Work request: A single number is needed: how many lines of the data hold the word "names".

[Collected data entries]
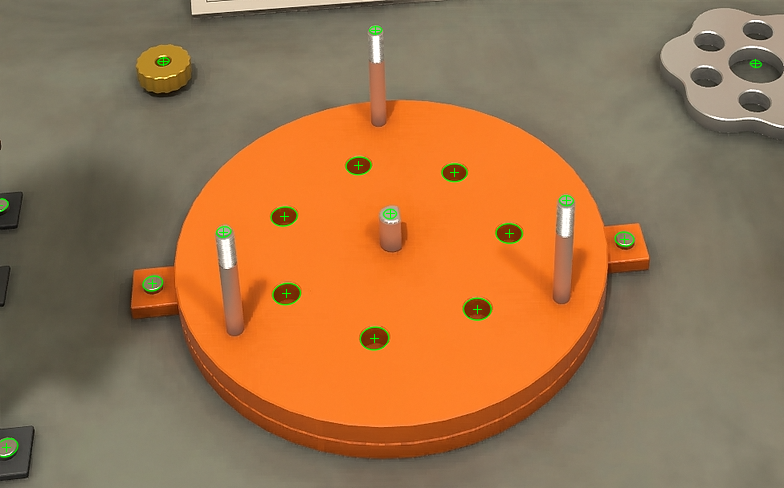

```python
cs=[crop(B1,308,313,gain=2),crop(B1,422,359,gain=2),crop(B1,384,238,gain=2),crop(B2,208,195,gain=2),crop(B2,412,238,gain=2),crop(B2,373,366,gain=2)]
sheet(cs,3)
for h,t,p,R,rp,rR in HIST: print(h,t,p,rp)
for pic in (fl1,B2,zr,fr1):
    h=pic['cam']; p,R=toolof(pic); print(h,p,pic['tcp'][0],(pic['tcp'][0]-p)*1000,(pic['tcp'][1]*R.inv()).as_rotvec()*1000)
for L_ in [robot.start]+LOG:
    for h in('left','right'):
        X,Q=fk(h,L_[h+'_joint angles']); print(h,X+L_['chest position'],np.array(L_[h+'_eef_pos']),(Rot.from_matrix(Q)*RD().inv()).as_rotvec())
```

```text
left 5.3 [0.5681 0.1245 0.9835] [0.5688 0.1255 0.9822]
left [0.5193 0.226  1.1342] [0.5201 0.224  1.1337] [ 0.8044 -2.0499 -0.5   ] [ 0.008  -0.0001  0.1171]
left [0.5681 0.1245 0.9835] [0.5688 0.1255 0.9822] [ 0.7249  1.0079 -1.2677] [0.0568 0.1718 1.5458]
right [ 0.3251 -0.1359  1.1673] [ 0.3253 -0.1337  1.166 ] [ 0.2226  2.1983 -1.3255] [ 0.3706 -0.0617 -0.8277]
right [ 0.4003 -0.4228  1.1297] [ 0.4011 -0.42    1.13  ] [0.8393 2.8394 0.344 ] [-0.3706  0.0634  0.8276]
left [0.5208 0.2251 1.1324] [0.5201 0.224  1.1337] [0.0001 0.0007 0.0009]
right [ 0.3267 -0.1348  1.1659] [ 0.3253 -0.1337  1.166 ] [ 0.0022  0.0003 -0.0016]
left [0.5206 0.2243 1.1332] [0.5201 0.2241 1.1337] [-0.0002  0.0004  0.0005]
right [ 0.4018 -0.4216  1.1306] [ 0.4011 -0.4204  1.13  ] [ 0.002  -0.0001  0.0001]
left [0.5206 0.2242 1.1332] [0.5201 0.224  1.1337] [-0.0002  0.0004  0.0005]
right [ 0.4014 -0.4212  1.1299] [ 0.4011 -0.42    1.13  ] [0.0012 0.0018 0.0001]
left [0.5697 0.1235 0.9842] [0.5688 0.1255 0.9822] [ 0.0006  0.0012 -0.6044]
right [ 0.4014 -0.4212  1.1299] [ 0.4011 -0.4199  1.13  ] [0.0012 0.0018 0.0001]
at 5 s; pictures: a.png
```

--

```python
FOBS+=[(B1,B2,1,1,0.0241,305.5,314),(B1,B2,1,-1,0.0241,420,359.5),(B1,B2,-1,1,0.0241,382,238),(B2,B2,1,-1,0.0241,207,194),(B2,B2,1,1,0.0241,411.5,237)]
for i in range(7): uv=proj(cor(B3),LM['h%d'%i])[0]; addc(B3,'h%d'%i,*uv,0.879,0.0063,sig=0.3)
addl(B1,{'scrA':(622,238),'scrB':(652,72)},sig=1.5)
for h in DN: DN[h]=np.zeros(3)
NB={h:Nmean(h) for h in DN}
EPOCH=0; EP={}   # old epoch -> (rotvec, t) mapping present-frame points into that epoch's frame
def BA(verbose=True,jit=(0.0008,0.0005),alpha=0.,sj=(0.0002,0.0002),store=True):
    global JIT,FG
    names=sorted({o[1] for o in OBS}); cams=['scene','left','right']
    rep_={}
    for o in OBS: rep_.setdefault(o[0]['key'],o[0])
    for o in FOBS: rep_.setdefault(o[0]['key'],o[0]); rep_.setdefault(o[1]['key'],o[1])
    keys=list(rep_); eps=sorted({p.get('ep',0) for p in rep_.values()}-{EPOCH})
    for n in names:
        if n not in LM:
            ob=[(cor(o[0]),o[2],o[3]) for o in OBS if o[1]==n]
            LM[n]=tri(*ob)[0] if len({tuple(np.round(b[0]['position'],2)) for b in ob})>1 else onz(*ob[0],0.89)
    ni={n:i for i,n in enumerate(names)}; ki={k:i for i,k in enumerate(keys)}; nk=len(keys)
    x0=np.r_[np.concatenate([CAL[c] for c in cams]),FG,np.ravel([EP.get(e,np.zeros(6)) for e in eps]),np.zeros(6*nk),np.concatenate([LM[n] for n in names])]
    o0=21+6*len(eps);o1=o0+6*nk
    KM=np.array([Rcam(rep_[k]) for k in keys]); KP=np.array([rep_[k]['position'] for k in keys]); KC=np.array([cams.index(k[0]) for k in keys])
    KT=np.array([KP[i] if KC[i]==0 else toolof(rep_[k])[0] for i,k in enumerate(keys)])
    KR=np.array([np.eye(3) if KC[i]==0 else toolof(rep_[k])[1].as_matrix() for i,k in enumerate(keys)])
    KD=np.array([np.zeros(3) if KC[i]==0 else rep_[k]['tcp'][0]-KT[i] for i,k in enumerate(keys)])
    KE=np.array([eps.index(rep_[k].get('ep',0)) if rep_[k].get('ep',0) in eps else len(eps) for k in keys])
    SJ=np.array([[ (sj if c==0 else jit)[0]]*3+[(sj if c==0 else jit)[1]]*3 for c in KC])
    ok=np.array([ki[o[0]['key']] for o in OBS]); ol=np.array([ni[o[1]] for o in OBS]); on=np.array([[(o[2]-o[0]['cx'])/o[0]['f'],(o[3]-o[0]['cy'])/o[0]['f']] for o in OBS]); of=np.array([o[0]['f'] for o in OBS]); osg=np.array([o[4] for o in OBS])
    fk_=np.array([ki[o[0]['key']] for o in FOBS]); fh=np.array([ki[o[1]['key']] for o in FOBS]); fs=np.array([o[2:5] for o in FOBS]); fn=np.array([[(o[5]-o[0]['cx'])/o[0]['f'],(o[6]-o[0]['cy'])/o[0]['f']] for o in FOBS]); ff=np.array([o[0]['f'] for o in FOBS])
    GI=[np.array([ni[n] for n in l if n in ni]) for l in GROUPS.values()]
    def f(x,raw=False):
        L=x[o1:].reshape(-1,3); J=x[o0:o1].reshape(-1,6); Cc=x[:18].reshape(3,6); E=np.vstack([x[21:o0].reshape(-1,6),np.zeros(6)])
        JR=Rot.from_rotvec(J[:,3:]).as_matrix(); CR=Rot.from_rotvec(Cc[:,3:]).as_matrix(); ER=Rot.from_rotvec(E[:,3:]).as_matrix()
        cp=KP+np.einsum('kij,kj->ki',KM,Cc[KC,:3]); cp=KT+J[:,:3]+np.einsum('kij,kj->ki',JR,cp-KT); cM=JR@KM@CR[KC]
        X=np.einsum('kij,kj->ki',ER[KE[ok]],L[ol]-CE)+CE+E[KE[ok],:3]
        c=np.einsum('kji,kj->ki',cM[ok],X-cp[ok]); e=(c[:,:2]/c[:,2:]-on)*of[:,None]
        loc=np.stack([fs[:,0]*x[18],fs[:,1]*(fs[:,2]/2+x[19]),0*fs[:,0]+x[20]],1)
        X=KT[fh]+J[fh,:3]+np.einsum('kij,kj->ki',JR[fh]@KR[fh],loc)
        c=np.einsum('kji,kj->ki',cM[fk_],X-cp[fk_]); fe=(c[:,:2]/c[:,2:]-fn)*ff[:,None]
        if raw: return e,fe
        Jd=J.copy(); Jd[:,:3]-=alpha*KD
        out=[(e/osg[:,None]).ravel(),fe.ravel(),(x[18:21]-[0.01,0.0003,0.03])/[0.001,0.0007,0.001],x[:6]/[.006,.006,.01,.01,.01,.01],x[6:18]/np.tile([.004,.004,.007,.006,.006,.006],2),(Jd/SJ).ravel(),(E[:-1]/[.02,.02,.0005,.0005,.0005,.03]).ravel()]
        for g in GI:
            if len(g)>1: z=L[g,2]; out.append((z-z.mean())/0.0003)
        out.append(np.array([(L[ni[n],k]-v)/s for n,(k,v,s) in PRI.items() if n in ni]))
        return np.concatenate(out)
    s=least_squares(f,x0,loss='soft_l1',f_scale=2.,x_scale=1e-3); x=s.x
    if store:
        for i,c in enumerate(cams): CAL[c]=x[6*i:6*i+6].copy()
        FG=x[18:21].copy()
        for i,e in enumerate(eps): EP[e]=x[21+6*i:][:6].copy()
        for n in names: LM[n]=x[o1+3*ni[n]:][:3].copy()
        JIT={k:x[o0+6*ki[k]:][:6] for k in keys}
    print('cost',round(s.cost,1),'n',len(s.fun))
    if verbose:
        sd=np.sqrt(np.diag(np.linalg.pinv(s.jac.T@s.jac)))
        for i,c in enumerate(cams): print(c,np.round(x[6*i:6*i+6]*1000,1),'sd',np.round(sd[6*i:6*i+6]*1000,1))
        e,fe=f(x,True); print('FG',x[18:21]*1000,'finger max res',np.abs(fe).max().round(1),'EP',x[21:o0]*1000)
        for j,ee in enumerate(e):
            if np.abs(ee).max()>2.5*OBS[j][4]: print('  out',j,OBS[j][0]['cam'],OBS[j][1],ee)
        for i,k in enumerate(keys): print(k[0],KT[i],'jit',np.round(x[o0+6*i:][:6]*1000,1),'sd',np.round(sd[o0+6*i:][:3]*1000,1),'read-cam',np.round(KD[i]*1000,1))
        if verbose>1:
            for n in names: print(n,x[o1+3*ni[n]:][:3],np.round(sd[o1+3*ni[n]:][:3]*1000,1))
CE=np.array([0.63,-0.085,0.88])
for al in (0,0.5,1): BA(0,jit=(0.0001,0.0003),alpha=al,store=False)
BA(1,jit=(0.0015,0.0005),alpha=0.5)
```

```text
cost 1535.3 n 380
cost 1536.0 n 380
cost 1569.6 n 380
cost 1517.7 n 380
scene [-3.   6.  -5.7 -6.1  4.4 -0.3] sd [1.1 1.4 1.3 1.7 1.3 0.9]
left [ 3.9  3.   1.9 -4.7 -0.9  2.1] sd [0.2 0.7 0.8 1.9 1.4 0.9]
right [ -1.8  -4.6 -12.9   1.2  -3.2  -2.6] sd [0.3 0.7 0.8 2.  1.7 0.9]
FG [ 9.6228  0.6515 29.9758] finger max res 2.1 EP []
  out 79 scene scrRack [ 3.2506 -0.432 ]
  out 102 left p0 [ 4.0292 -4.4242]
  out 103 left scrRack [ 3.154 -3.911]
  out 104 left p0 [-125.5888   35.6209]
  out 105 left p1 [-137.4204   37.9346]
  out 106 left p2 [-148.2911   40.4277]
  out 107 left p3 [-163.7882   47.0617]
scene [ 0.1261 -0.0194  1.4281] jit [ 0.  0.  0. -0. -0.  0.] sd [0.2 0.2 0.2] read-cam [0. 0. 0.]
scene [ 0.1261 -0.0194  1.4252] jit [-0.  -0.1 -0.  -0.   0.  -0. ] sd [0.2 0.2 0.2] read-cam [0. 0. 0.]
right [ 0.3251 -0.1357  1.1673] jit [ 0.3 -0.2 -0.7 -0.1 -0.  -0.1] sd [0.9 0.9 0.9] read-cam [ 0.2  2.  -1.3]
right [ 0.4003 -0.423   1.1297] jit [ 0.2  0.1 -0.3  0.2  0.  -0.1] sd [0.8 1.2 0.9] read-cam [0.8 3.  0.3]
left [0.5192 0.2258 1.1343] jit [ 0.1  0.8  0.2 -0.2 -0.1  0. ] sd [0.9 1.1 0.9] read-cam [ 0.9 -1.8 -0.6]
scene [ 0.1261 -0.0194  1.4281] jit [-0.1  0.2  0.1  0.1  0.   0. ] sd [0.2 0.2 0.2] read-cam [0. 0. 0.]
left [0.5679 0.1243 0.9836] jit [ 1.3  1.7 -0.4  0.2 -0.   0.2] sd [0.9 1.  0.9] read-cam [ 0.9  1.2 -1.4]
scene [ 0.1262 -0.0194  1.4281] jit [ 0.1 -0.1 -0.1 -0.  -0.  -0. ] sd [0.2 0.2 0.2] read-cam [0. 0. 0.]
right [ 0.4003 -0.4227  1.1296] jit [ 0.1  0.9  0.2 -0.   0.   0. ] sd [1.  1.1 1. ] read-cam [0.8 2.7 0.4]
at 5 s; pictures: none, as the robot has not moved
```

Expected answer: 6